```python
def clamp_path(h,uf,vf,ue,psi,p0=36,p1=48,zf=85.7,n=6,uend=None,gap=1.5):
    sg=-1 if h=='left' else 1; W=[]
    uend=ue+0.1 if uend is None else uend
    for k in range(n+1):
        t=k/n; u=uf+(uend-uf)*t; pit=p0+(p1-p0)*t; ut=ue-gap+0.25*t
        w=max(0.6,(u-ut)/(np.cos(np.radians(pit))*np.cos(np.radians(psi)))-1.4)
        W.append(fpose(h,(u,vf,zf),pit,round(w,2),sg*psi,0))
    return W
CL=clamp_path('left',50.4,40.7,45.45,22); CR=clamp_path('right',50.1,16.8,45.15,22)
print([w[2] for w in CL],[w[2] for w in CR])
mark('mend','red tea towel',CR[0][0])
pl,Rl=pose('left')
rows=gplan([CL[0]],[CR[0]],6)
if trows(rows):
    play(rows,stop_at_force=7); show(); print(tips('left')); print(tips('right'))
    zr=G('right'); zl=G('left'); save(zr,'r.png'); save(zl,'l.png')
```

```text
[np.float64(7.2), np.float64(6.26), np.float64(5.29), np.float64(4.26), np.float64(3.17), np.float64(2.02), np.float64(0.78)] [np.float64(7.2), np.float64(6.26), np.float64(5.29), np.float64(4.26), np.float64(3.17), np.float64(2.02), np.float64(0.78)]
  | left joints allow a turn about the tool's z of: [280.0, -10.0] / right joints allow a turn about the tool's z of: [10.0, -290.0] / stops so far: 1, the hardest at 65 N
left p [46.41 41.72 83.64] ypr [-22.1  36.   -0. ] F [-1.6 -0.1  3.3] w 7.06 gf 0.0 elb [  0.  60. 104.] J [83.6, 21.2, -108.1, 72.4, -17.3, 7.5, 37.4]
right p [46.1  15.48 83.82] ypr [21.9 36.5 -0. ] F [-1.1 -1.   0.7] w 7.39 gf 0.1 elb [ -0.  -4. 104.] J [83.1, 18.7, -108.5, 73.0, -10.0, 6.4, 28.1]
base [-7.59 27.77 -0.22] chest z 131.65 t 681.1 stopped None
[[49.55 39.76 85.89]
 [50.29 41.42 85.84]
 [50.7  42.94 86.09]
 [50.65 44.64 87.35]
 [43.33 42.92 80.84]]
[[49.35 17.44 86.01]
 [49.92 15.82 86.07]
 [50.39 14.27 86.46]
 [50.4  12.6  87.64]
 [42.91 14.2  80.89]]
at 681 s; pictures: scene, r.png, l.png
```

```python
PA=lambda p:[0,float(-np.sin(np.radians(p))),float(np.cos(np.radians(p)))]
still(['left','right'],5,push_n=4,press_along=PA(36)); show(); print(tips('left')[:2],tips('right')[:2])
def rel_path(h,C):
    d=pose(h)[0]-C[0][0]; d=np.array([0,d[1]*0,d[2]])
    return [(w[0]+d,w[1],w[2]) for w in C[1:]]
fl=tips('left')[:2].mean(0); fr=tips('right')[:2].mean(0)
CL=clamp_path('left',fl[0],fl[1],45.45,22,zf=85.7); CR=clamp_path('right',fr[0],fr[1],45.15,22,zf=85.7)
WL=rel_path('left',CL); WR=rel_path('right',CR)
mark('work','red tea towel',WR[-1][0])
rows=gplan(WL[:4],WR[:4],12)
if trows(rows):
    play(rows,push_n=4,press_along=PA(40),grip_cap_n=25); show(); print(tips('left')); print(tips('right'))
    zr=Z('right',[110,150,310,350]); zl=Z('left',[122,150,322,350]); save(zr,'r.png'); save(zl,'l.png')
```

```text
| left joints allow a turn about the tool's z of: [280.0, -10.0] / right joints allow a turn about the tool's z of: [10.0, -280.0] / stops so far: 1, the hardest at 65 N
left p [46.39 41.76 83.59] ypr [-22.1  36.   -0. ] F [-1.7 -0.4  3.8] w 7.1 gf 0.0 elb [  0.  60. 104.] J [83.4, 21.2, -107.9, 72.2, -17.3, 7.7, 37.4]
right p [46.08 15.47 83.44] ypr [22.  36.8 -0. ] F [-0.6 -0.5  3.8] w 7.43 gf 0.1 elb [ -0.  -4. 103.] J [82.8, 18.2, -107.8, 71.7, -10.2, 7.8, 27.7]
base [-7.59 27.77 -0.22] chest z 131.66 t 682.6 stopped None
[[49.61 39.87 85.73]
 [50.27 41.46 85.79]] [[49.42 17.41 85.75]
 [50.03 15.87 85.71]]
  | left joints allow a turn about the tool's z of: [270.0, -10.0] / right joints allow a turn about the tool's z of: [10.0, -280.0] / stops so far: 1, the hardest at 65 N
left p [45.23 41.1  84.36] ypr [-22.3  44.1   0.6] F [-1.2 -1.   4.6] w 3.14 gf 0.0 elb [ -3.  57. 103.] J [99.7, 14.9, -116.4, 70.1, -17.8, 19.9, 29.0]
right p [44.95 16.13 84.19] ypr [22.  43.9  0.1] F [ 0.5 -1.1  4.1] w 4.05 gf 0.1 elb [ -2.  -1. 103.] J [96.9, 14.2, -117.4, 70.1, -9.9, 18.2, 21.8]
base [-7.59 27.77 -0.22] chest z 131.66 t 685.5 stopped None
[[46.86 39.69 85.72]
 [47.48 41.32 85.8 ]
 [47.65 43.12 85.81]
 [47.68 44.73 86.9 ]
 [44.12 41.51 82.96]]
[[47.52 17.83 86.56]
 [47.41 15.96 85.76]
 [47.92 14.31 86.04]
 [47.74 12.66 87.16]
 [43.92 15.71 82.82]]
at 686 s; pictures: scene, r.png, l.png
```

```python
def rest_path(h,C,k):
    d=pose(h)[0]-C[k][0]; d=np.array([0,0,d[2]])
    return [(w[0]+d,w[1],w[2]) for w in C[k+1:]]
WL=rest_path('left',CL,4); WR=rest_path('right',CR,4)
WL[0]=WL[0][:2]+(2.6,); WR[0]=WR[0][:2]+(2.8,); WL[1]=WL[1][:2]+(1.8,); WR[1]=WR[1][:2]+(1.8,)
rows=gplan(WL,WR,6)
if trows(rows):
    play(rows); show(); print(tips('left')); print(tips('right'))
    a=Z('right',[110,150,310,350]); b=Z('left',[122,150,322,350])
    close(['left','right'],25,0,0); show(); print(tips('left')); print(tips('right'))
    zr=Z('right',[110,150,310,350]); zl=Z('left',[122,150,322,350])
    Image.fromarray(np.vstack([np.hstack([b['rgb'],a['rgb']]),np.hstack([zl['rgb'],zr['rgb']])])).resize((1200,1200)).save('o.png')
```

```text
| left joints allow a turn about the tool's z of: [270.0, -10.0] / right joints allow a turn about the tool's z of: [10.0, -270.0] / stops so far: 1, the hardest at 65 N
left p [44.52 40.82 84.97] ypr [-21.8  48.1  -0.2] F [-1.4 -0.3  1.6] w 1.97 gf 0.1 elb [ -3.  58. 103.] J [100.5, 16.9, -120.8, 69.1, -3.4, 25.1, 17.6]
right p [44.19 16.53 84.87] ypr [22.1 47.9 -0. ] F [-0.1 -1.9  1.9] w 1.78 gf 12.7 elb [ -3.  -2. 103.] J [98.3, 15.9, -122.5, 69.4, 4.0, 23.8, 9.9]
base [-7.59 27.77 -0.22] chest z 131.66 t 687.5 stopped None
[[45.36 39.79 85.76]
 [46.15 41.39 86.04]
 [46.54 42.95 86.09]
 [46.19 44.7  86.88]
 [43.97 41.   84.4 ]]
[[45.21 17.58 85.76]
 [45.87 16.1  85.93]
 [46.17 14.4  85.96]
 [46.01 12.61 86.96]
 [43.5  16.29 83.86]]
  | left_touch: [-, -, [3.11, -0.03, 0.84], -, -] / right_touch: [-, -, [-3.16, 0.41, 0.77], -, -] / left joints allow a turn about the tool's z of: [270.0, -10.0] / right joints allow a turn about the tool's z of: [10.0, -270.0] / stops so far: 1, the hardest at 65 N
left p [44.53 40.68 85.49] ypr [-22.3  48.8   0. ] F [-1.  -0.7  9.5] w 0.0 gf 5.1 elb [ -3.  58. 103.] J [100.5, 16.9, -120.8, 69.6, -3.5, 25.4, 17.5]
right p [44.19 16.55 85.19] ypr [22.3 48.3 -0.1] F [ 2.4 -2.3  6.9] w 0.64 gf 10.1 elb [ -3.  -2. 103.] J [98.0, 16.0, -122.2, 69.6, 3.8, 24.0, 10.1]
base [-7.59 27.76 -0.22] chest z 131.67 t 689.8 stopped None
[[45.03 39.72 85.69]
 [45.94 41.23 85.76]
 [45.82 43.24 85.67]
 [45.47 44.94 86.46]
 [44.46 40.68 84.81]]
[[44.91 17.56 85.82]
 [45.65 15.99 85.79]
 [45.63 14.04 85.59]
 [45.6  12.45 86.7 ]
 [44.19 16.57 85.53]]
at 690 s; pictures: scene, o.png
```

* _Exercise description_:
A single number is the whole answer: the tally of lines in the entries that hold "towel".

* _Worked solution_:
2